Not to accept benefits from third parties if that could be regarded as likely to influence you to take (or not to take) action as a director.
To declare an interest in a proposed transaction or arrangement.
There are additional obligations for you as a director from other sources beyond the main duties. Some examples are:
a duty of confidentiality to your company meaning you must use or disclose the company’s confidential information only for the benefit of the company
ensuring that the company complies with its obligations relating to the health, safety and welfare at work of its workers, under health and safety legislation
How do I make decisions on behalf of the company?
Your decisions are usually taken during formal meetings of the board of directors (board meetings). These meetings usually follow the format according to the company’s articles of association. It is a requirement to take minutes at these meetings and it is best practice to make a written record of all decisions, particularly decisions that may significantly affect the company.
Once a decision has been approved at a board meeting, a nominated director will be tasked with overseeing and implementing it.
What are the penalties if I breach my general duties?

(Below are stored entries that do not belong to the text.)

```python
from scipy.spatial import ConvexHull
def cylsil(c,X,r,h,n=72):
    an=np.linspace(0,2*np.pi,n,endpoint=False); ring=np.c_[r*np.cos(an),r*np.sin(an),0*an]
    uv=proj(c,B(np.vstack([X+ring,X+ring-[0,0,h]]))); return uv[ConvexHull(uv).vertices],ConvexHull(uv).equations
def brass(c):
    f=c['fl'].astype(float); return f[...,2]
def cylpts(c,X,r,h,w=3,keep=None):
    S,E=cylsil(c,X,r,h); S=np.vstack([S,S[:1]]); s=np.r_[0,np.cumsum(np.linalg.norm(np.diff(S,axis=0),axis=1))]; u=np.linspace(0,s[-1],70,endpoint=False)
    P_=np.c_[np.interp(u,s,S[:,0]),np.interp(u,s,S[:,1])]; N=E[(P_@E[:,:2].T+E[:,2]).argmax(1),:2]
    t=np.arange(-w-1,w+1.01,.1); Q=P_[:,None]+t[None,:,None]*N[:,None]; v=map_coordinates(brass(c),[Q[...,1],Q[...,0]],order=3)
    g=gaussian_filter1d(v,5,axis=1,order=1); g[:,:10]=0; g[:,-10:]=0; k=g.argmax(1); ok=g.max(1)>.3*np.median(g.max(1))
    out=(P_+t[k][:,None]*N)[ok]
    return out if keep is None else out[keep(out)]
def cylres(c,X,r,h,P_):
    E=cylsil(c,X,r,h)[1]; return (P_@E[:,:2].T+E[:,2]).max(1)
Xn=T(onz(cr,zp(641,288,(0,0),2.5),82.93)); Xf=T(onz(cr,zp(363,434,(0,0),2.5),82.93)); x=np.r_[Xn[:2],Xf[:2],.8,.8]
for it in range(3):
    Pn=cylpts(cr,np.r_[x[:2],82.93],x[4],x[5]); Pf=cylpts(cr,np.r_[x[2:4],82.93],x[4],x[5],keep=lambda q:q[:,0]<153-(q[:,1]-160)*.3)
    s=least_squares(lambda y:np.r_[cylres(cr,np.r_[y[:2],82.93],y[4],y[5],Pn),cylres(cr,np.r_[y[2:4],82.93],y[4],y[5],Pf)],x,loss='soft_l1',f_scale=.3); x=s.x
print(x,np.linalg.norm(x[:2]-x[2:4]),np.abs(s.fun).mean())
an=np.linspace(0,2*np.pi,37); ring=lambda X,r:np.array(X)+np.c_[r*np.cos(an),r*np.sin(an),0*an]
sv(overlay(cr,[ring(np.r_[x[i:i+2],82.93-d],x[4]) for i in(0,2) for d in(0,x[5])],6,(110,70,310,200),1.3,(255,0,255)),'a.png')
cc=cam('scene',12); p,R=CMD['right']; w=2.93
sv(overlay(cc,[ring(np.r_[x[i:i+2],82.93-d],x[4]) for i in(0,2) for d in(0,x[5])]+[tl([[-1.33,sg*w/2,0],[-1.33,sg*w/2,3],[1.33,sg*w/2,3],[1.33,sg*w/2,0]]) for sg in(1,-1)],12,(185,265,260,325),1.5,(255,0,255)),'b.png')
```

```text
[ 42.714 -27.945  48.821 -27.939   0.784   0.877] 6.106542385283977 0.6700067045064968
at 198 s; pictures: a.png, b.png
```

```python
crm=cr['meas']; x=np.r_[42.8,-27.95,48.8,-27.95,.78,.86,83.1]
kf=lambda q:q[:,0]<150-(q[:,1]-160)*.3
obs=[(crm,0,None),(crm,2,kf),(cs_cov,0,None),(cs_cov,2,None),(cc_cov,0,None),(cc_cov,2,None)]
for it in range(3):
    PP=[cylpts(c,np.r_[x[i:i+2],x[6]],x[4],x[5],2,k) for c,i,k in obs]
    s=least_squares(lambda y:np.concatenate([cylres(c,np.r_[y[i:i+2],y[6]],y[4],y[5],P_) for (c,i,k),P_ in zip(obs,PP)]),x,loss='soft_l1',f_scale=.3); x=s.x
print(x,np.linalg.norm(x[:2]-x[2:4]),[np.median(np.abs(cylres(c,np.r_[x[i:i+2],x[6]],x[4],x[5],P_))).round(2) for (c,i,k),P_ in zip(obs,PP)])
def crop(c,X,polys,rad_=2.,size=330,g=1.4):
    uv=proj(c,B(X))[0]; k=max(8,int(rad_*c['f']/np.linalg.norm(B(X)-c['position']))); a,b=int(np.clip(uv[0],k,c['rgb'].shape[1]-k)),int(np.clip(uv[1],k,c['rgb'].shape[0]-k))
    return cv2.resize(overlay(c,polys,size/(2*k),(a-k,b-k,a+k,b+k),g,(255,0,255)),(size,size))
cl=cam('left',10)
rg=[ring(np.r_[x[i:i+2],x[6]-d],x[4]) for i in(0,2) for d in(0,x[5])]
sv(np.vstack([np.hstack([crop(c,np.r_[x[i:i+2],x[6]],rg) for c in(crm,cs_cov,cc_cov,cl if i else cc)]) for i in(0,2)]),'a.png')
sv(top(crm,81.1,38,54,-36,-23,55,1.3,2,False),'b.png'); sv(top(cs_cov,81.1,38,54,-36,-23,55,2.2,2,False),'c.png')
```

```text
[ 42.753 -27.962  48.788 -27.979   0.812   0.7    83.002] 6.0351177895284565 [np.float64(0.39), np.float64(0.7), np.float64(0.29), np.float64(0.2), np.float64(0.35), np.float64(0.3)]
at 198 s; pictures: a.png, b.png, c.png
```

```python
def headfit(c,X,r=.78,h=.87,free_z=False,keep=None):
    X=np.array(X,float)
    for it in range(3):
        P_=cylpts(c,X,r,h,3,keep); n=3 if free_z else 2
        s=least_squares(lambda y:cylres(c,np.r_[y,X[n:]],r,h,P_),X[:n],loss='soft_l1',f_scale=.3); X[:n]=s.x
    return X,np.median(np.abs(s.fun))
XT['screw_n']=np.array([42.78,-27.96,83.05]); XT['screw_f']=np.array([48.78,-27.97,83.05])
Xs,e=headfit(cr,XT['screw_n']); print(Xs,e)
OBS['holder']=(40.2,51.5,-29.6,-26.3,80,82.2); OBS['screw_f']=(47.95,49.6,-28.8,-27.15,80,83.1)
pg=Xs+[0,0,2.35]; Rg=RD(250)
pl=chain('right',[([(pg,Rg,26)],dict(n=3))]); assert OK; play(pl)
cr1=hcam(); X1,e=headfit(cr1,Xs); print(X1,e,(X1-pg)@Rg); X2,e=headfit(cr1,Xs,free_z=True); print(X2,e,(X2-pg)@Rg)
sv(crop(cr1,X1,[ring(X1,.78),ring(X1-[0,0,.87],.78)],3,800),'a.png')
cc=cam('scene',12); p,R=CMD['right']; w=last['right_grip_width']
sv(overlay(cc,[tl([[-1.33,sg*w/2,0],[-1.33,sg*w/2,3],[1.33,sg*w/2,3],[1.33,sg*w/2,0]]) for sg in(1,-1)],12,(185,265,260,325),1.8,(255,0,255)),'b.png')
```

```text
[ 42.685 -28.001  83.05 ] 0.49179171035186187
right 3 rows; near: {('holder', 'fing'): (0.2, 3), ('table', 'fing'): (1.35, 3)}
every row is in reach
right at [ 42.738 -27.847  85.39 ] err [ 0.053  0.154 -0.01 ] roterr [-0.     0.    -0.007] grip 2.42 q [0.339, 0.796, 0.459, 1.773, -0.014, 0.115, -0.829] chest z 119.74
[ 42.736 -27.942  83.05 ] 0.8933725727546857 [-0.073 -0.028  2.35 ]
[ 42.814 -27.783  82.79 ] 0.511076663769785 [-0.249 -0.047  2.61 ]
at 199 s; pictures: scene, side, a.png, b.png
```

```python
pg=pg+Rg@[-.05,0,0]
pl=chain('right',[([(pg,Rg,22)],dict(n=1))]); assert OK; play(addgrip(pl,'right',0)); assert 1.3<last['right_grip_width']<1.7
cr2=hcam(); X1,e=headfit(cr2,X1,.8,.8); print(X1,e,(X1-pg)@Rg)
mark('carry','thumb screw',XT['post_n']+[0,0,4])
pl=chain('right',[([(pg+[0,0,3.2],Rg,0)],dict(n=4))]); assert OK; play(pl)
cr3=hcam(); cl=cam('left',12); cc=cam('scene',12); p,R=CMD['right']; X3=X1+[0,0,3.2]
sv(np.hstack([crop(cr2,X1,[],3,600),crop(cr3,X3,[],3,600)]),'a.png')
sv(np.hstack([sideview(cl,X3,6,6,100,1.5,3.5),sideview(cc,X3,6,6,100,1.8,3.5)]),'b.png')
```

Your general duties are owed to the company and not individual shareholders so it is the company itself which can take action against you should a duty be breached. Decision to take action would typically be made by the board or, in an insolvency situation, a liquidator. In certain circumstances, an individual shareholder or group of shareholders can also bring a claim against a director for breach of duty on behalf of the company.
Consequences of a breach can include an injunction, damages or compensation and sometimes, in certain situations, a criminal fine.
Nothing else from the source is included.